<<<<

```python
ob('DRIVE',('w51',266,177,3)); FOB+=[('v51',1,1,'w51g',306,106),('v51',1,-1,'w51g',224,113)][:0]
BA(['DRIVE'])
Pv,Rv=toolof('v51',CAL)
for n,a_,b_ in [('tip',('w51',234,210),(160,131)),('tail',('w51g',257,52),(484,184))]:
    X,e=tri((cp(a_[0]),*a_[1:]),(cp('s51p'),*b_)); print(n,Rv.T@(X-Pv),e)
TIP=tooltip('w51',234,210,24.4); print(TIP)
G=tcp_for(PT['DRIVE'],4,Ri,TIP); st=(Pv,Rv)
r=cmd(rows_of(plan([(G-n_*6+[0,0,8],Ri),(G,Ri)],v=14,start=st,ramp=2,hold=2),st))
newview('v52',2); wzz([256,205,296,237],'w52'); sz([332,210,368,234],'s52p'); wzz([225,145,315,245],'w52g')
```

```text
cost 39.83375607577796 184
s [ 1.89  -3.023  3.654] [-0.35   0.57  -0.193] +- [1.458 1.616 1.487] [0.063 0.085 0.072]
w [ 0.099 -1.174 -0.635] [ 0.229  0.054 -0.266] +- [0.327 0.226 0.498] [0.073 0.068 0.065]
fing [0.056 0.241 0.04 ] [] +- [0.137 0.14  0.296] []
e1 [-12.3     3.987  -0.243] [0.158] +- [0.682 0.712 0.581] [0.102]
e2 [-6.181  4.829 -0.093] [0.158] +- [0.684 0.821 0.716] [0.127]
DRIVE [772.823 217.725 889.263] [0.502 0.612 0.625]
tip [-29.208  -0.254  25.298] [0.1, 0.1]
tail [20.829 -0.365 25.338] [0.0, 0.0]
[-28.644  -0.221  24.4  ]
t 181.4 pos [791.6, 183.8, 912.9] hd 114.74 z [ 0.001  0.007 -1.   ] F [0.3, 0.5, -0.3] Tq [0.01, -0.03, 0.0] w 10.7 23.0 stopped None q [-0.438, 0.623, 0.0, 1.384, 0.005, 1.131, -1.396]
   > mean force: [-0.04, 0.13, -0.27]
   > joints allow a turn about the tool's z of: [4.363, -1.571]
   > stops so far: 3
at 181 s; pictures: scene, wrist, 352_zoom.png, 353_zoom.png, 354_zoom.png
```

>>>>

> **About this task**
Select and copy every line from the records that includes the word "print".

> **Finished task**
    X,e=tri((cp(a_[0]),*a_[1:]),(cp('s51p'),*b_)); print(n,Rv.T@(X-Pv),e)
TIP=tooltip('w51',234,210,24.4); print(TIP)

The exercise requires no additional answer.